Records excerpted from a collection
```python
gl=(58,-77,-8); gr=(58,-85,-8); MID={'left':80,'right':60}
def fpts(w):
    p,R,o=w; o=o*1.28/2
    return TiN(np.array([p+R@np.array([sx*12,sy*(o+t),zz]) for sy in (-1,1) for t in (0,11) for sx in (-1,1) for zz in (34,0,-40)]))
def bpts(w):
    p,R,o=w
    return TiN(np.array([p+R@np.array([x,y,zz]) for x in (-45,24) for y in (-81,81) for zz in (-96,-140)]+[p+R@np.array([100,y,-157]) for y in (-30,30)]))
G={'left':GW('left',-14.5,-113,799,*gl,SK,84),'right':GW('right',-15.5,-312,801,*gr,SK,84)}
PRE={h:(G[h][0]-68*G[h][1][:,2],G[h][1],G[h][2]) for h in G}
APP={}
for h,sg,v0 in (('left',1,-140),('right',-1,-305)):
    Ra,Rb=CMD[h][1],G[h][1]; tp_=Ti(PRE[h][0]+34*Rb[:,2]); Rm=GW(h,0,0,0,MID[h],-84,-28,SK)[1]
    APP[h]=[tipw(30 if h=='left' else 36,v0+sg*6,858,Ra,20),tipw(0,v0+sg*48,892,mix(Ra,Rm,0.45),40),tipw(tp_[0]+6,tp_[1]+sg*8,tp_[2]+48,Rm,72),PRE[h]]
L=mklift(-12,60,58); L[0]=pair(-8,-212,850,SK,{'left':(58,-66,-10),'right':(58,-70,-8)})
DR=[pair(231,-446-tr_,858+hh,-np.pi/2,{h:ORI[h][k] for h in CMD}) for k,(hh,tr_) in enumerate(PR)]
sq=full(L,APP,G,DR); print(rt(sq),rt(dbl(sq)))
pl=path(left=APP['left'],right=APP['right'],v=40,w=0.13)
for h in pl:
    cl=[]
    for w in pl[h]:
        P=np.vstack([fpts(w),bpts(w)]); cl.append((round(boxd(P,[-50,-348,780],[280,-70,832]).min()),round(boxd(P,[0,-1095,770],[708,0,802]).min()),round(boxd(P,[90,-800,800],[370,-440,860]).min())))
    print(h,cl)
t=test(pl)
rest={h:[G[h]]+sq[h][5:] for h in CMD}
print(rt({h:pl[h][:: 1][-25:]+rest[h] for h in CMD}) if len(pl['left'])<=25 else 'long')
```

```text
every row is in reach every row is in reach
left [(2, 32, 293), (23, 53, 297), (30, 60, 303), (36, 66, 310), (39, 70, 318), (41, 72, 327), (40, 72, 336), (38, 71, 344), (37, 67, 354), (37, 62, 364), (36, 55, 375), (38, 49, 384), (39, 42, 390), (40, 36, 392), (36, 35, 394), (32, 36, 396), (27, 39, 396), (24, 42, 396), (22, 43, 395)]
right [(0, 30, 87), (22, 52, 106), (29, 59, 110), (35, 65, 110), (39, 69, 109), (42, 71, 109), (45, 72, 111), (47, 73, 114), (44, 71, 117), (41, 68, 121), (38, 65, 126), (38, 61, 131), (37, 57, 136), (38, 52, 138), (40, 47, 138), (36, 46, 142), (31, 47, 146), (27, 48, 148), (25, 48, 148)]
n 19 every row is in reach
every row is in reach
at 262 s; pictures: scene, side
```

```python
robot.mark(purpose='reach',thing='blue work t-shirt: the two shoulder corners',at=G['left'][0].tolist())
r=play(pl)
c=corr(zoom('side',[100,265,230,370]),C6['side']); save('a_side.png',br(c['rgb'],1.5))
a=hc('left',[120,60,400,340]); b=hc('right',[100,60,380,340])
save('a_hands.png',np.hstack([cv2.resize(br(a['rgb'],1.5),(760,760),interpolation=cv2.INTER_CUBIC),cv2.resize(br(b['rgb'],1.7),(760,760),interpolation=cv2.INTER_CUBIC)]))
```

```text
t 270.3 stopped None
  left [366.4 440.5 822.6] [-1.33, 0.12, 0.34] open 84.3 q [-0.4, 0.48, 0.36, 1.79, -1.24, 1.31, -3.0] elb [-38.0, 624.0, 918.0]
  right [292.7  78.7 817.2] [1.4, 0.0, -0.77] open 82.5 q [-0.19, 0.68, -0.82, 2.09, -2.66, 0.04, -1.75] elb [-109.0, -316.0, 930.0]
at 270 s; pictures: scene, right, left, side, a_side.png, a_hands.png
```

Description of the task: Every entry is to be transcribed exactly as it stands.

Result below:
```python
gl=(58,-77,-8); gr=(58,-85,-8); MID={'left':80,'right':60}
def fpts(w):
    p,R,o=w; o=o*1.28/2
    return TiN(np.array([p+R@np.array([sx*12,sy*(o+t),zz]) for sy in (-1,1) for t in (0,11) for sx in (-1,1) for zz in (34,0,-40)]))
def bpts(w):
    p,R,o=w
    return TiN(np.array([p+R@np.array([x,y,zz]) for x in (-45,24) for y in (-81,81) for zz in (-96,-140)]+[p+R@np.array([100,y,-157]) for y in (-30,30)]))
G={'left':GW('left',-14.5,-113,799,*gl,SK,84),'right':GW('right',-15.5,-312,801,*gr,SK,84)}
PRE={h:(G[h][0]-68*G[h][1][:,2],G[h][1],G[h][2]) for h in G}
APP={}
for h,sg,v0 in (('left',1,-140),('right',-1,-305)):
    Ra,Rb=CMD[h][1],G[h][1]; tp_=Ti(PRE[h][0]+34*Rb[:,2]); Rm=GW(h,0,0,0,MID[h],-84,-28,SK)[1]
    APP[h]=[tipw(30 if h=='left' else 36,v0+sg*6,858,Ra,20),tipw(0,v0+sg*48,892,mix(Ra,Rm,0.45),40),tipw(tp_[0]+6,tp_[1]+sg*8,tp_[2]+48,Rm,72),PRE[h]]
L=mklift(-12,60,58); L[0]=pair(-8,-212,850,SK,{'left':(58,-66,-10),'right':(58,-70,-8)})
DR=[pair(231,-446-tr_,858+hh,-np.pi/2,{h:ORI[h][k] for h in CMD}) for k,(hh,tr_) in enumerate(PR)]
sq=full(L,APP,G,DR); print(rt(sq),rt(dbl(sq)))
pl=path(left=APP['left'],right=APP['right'],v=40,w=0.13)
for h in pl:
    cl=[]
    for w in pl[h]:
        P=np.vstack([fpts(w),bpts(w)]); cl.append((round(boxd(P,[-50,-348,780],[280,-70,832]).min()),round(boxd(P,[0,-1095,770],[708,0,802]).min()),round(boxd(P,[90,-800,800],[370,-440,860]).min())))
    print(h,cl)
t=test(pl)
rest={h:[G[h]]+sq[h][5:] for h in CMD}
print(rt({h:pl[h][:: 1][-25:]+rest[h] for h in CMD}) if len(pl['left'])<=25 else 'long')
```

```text
every row is in reach every row is in reach
left [(2, 32, 293), (23, 53, 297), (30, 60, 303), (36, 66, 310), (39, 70, 318), (41, 72, 327), (40, 72, 336), (38, 71, 344), (37, 67, 354), (37, 62, 364), (36, 55, 375), (38, 49, 384), (39, 42, 390), (40, 36, 392), (36, 35, 394), (32, 36, 396), (27, 39, 396), (24, 42, 396), (22, 43, 395)]
right [(0, 30, 87), (22, 52, 106), (29, 59, 110), (35, 65, 110), (39, 69, 109), (42, 71, 109), (45, 72, 111), (47, 73, 114), (44, 71, 117), (41, 68, 121), (38, 65, 126), (38, 61, 131), (37, 57, 136), (38, 52, 138), (40, 47, 138), (36, 46, 142), (31, 47, 146), (27, 48, 148), (25, 48, 148)]
n 19 every row is in reach
every row is in reach
at 262 s; pictures: scene, side
```

```python
robot.mark(purpose='reach',thing='blue work t-shirt: the two shoulder corners',at=G['left'][0].tolist())
r=play(pl)
c=corr(zoom('side',[100,265,230,370]),C6['side']); save('a_side.png',br(c['rgb'],1.5))
a=hc('left',[120,60,400,340]); b=hc('right',[100,60,380,340])
save('a_hands.png',np.hstack([cv2.resize(br(a['rgb'],1.5),(760,760),interpolation=cv2.INTER_CUBIC),cv2.resize(br(b['rgb'],1.7),(760,760),interpolation=cv2.INTER_CUBIC)]))
```

```text
t 270.3 stopped None
  left [366.4 440.5 822.6] [-1.33, 0.12, 0.34] open 84.3 q [-0.4, 0.48, 0.36, 1.79, -1.24, 1.31, -3.0] elb [-38.0, 624.0, 918.0]
  right [292.7  78.7 817.2] [1.4, 0.0, -0.77] open 82.5 q [-0.19, 0.68, -0.82, 2.09, -2.66, 0.04, -1.75] elb [-109.0, -316.0, 930.0]
at 270 s; pictures: scene, right, left, side, a_side.png, a_hands.png
```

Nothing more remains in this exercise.